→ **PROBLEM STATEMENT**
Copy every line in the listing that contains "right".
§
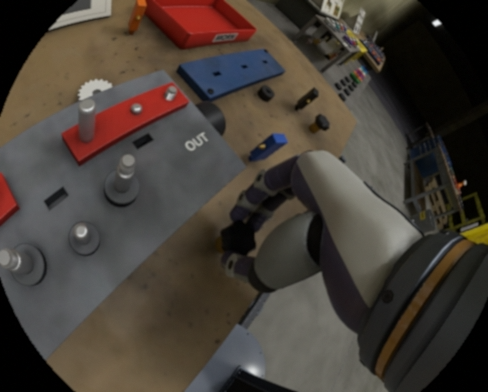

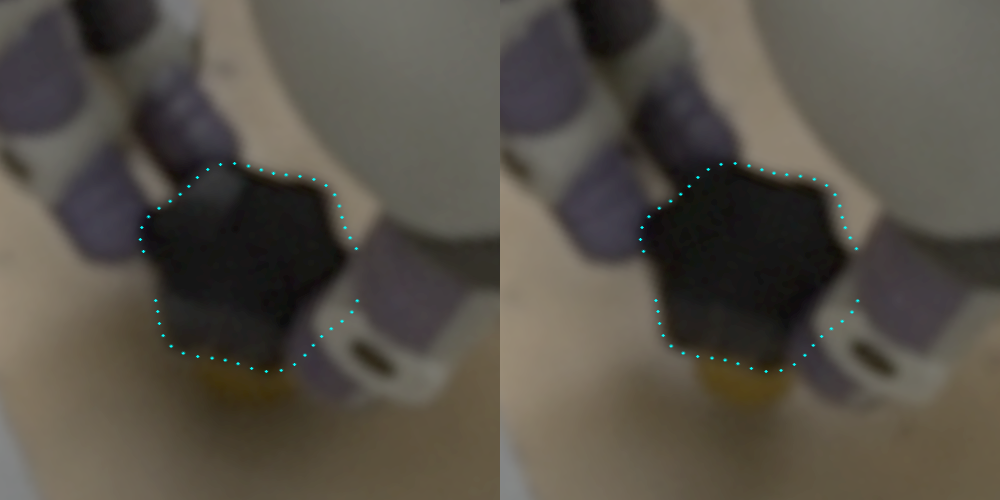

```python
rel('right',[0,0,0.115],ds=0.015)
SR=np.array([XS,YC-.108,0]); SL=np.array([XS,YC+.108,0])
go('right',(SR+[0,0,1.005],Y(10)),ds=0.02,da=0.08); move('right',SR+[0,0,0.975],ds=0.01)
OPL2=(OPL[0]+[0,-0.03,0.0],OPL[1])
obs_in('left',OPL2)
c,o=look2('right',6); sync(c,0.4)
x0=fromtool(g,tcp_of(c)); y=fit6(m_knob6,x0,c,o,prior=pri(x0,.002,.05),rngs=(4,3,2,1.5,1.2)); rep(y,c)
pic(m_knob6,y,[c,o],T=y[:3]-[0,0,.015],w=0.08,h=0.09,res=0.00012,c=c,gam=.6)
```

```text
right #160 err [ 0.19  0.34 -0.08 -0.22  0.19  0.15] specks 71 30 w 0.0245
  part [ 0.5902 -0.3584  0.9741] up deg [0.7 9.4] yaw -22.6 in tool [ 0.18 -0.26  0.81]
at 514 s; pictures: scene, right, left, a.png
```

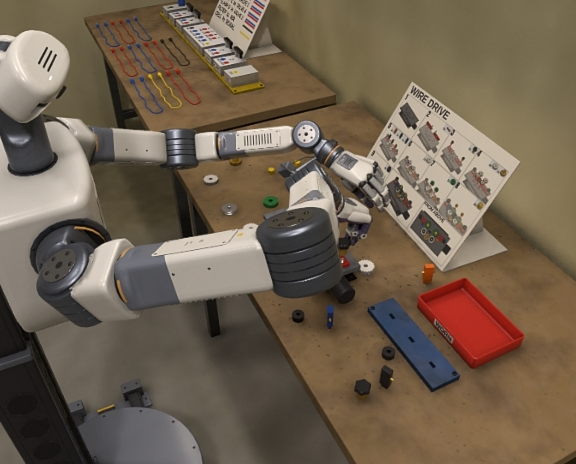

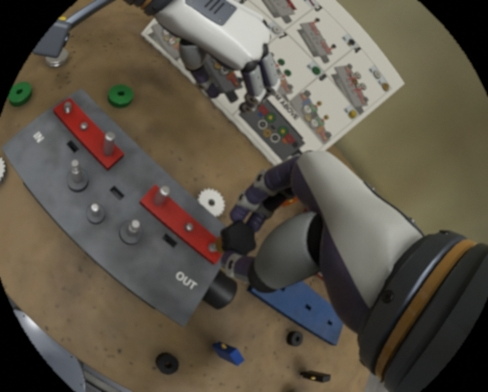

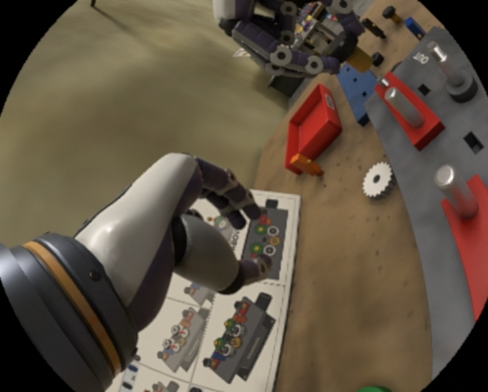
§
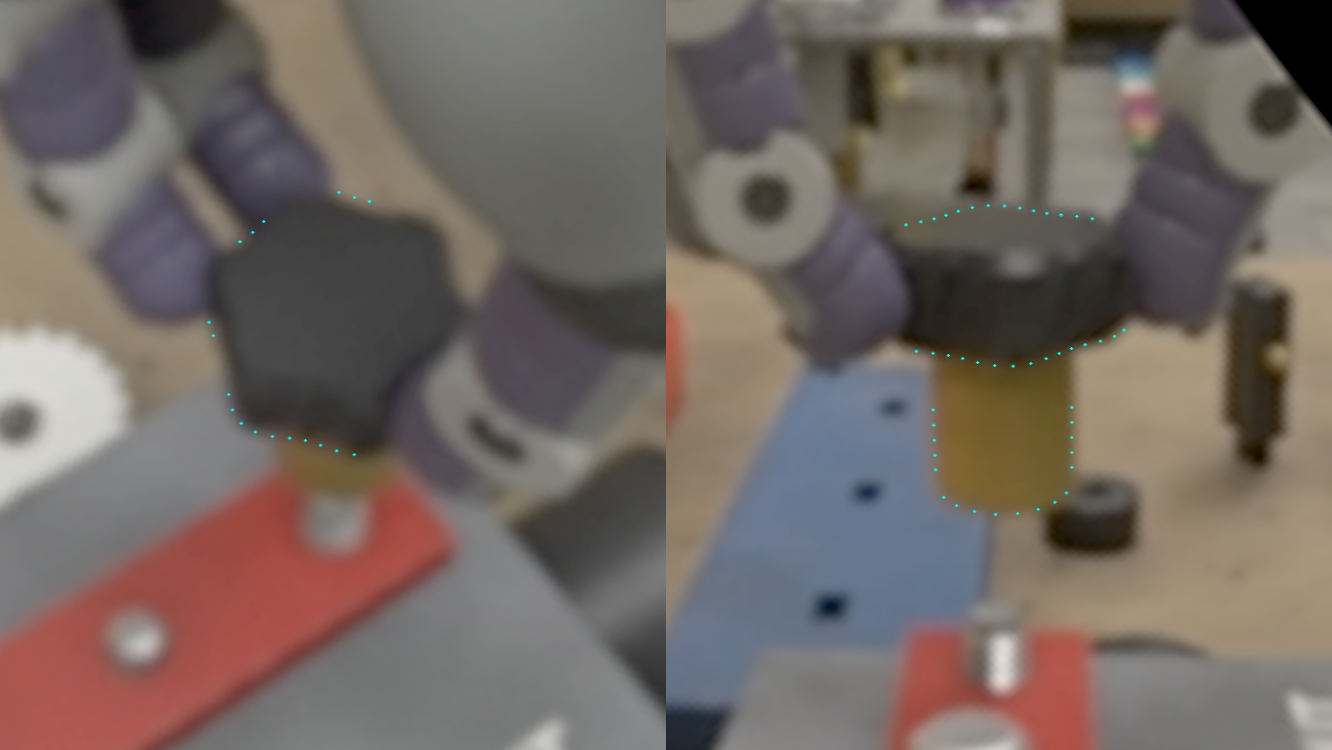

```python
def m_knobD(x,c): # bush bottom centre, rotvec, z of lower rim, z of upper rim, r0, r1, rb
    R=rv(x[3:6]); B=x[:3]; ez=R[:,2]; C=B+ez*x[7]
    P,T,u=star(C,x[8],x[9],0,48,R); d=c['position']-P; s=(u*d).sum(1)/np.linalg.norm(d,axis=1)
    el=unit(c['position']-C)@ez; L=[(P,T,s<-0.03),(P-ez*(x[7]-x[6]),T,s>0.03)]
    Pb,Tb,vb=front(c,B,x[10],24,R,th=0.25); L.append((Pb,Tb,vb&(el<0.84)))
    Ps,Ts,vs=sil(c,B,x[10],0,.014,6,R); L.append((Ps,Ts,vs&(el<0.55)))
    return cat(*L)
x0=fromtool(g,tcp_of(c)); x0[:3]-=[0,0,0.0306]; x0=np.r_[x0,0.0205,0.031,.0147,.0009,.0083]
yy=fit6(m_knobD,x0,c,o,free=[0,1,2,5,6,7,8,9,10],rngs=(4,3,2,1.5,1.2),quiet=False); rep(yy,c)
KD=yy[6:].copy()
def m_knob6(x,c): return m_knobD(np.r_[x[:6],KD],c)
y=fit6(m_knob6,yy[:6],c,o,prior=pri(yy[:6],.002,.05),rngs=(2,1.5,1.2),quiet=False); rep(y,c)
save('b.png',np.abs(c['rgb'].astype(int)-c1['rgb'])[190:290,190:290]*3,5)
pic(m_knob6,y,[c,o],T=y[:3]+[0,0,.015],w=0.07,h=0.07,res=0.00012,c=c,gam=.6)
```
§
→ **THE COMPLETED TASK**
rel('right',[0,0,0.115],ds=0.015)
go('right',(SR+[0,0,1.005],Y(10)),ds=0.02,da=0.08); move('right',SR+[0,0,0.975],ds=0.01)
c,o=look2('right',6); sync(c,0.4)
right #160 err [ 0.19  0.34 -0.08 -0.22  0.19  0.15] specks 71 30 w 0.0245
at 514 s; pictures: scene, right, left, a.png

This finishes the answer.